A key challenge we experienced with our incubator programs is making it financially viable following LaunchVic funding. Thanks to LaunchVic, we have been able to run this program for 2 years. We are now at a point where we have a proven concept and we’re actively looking for ways to attract revenue/funding to the program.

Startups can be more agile with fewer overheads. How is this beneficial in the healthcare sector?

The health and disability sectors are not well known for being agile. Red tape and a low tolerance for risk are common barriers that mean organisations from these sectors are slow to react to the emerging contextual environment and to the changing needs of clients and the community. Addressing these challenges will allow innovative ideas to emerge and develop, and for quicker decisions to be made; ultimately, this will enable organisations to adapt to changes more effectively.

Where do you see Impact Co. heading and what impact (pardon the pun) do you envision having on the sector?

The past 12 months have been really positive for Impact Co. Two new consultants have joined the team and a number of valuable partnerships were formed.

We see Impact Co. continuing to focus on the core sectors in which we currently operate - health, mental health, disability and indigenous - and expanding our reach substantially to new organisations and geographies. We aim to see more organisations – both startups and established – thriving and new ideas/innovations forming. This will ultimately drive better outcomes and experiences for the people that are supported by the sector.

What are your three best tips for startups?

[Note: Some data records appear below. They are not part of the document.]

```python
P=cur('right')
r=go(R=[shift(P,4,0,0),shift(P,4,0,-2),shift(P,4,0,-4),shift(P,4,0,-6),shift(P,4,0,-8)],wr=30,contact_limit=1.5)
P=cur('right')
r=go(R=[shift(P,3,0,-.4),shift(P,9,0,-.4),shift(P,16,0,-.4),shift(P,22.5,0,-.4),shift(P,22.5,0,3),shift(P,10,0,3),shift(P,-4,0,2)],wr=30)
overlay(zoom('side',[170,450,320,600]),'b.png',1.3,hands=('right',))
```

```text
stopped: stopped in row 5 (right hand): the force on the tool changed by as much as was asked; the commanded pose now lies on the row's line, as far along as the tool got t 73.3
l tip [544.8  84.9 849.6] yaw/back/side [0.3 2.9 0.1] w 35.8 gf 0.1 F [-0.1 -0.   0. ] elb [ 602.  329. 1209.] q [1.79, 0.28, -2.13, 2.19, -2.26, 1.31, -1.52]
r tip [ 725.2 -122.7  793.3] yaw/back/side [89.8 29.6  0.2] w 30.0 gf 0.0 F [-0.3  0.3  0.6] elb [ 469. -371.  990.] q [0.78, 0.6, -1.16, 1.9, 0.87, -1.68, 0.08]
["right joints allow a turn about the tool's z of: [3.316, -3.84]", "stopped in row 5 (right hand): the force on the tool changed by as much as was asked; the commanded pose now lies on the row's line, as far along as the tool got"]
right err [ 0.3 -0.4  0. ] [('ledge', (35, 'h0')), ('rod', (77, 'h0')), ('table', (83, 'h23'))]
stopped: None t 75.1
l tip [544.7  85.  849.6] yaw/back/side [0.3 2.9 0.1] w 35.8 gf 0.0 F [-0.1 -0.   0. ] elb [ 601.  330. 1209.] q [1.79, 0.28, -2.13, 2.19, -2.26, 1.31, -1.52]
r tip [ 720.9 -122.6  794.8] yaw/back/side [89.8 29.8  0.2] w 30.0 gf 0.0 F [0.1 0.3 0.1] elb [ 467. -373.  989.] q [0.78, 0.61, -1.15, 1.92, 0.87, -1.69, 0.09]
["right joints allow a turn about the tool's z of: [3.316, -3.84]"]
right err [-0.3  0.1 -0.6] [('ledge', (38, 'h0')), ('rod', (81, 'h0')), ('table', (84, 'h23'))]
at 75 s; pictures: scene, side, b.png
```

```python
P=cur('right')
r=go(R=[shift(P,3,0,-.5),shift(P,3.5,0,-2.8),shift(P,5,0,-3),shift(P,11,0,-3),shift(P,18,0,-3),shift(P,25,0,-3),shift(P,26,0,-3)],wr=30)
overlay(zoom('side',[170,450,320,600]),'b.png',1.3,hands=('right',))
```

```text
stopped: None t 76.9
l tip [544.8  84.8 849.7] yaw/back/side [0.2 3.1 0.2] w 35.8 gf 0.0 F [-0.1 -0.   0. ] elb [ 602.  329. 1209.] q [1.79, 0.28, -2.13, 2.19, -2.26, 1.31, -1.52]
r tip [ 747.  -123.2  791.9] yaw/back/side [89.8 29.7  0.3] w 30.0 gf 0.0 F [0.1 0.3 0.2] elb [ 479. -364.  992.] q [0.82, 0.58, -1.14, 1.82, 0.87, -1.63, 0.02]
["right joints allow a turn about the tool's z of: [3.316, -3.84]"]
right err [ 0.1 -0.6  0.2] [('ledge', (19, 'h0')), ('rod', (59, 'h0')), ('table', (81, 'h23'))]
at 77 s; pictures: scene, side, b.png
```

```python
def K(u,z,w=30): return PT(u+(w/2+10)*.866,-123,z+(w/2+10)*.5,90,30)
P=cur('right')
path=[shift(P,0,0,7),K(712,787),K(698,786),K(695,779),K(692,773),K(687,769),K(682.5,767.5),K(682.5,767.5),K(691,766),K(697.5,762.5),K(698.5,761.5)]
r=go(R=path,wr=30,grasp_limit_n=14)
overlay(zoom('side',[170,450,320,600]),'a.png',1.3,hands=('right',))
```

  1. Try to get your product/service to market as soon as possible to get validation from your customers. Often we see startups hesitating to launch their product/service because they are worried that it is not "complete". From our experience, a product/service is never complete. It always needs to be improved and refined (and this should continue even when the startup finally launches, scales and matures). Taking too long to get to market might mean additional resources are spent going in a direction that does not fully resonate with customers.
  2. Jeff Bezos described Amazon as always being a "day one" company, where there is still the enthusiasm, energy and excitement to innovate and drive great outcomes for customers through amazing products/services. Startups should similarly strive to never lose focus on their customers to ensure that they continue to improve and innovate their products/services.
  3. Remember to take care of yourself physically, mentally and emotionally. Founder burnout is a significant risk for startups because of the enormous workload and pressure. Yet, we don’t often hear founder health and well-being discussed in key forums, despite them playing such a pivotal role within their organisations.